If you want hear the sound from the AIW (e.g. the TV sound or the stereo audio inputs) through your PC speakers, you must connect it to your computer sound card. You can either connect the AIW's external analog audio output back into the external line input of your sound card, or connect it internally the the Aux or CD input of the sound card (better). The DVD software can output a Dolby Digital 5.1 or DTS signal from the DVD to the AIW card's digital audio output connector, but unfortunately it doesn't seem to be able to send it to your PC sound card's digital output instead (something Nero's Showtime DVD player manages to do correctly).

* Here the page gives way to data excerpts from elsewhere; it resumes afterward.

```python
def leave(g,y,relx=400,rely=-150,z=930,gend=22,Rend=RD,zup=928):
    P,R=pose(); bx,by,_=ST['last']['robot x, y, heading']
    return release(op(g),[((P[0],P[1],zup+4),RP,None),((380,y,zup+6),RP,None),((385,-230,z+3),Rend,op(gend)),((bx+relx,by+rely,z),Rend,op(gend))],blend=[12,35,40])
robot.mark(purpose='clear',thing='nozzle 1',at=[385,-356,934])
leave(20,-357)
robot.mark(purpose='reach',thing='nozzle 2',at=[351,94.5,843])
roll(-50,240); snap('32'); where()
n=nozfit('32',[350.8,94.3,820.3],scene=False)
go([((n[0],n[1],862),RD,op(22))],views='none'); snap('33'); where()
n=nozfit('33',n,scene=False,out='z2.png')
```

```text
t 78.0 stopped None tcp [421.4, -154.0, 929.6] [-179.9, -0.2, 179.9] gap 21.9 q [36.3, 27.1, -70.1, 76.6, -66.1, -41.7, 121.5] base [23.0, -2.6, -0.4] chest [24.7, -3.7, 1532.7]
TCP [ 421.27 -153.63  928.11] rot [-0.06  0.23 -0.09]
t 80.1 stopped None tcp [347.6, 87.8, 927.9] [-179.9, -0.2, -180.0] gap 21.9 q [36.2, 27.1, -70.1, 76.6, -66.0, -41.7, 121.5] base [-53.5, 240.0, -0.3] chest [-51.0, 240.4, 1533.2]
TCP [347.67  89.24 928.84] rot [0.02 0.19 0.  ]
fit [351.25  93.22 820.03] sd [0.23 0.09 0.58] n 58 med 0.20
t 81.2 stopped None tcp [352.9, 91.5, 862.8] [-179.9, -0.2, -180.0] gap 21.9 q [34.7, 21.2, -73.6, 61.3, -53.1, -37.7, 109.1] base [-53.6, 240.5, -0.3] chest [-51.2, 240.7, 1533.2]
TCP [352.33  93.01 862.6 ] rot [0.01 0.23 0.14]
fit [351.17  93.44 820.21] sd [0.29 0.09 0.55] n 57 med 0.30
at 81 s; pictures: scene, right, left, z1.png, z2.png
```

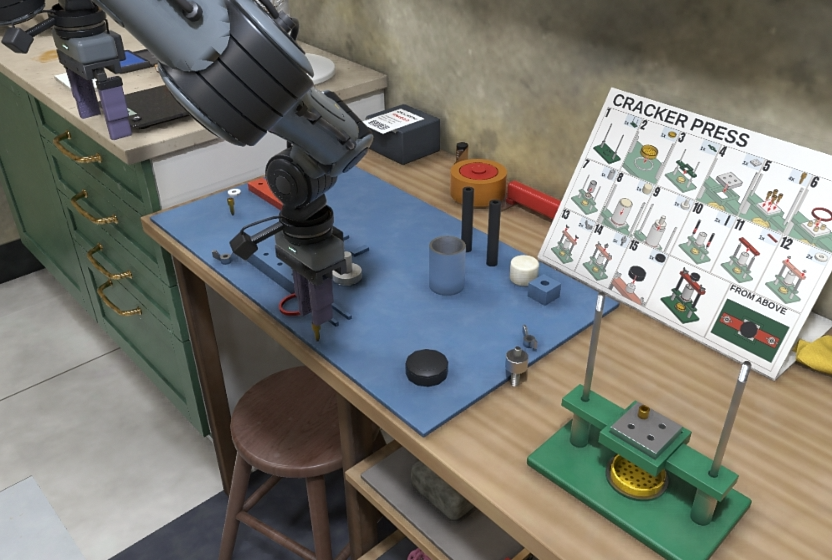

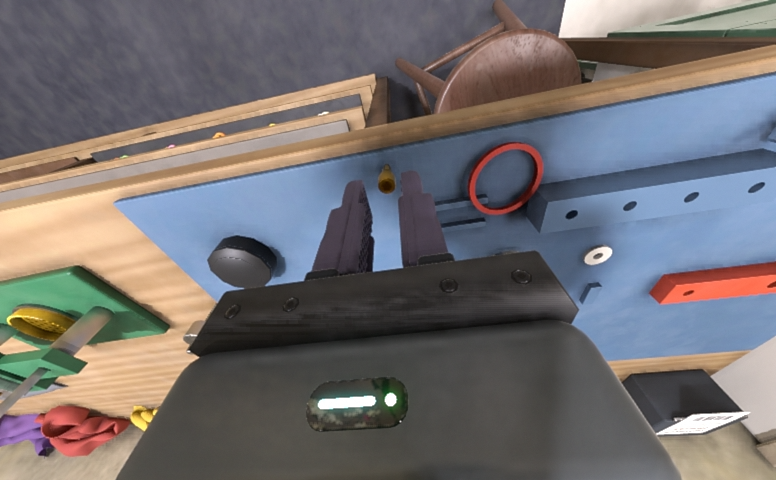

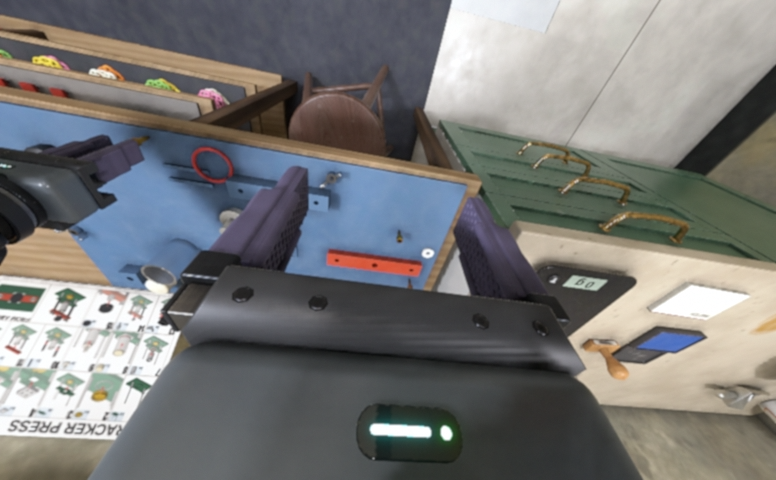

That means you would either have to switch your external digital audio decoder to plug into the AIW instead of the PC's digital audio output if you want digital sound when playing a DVD, or else find a way to route it through by plugging the AIW's digital sound output into the PC's digital sound input (if it has one).
Now, a final word about ATI's support. First the positive: ATI provides frequent software updates on their web site. And you have the advantage of using one of the two most common 3D graphics card families, so most graphics software has been tested with an ATI Radeon card. But there are so many ATI Radeon graphics cards with so many variations, and they change so frequently, that users often complain that it's like playing driver-of-the-month. Every month there's a flood of new bug reports with various graphics software, and the temporary solution is to upgrade to the latest Radeon driver and hope it doesn't break anything. With the AIW you have to upgrade several different software components in synchronization, and you must follow a complex process of uninstalling and re-installing in the correct order, or chaos will result. Most of the upgrades adding bulk and complexity to the driver software probably have nothing to do with your graphics card, but are part of the ever-growing Radeon set. The quality and responsiveness of ATI's technical support is frankly terrible, although it's probably no worse than other suppliers of complex hardware. User support forums are your best bet to resolve any problems. The user interface of the graphics card driver is quite complicated, and not well explained in the thin manuals, especially when it gets into the more obscure video settings and the combination of TV and VGA monitors. And as for the reliability of the MMC software - well, I've said my piece at the start of this review.
At least with the AIW cards you are getting the boxed retail product, not an OEM model with an ATI Radeon chip. The OEM Radeon models generally work just fine, but there are pitfalls when you look for software upgrades and support from ATI.
So what can you do with all this? Lots! At least, when it actually works...
1. Plug in any video source, such as a TV, VCR, digital tuner, video camera, show the video on your desktop
2. Digitize video smoothly to a compressed MPEG-2 file, either on demand or scheduled via an event timer
3. Find programs and scan TV channels using GuidePlus software
4. Display video output from your computer on a TV, optionally at the same time as you use the computer display for something else.
5. Play DVDs from a DVD drive on the PC
6. Control the computer remotely from across the room or the next room using the Remote Wonder control
In other words, it lets your PC do pretty much everything that a Tivo-type video recorder does, albeit less reliably, and it's loads of fun to play with everything.
If you use your computer for TV/video work, or you just like to experiment, I give it a qualified recommendation. It would be a lot higher if ATI paid more attention to software testing and reliability issues.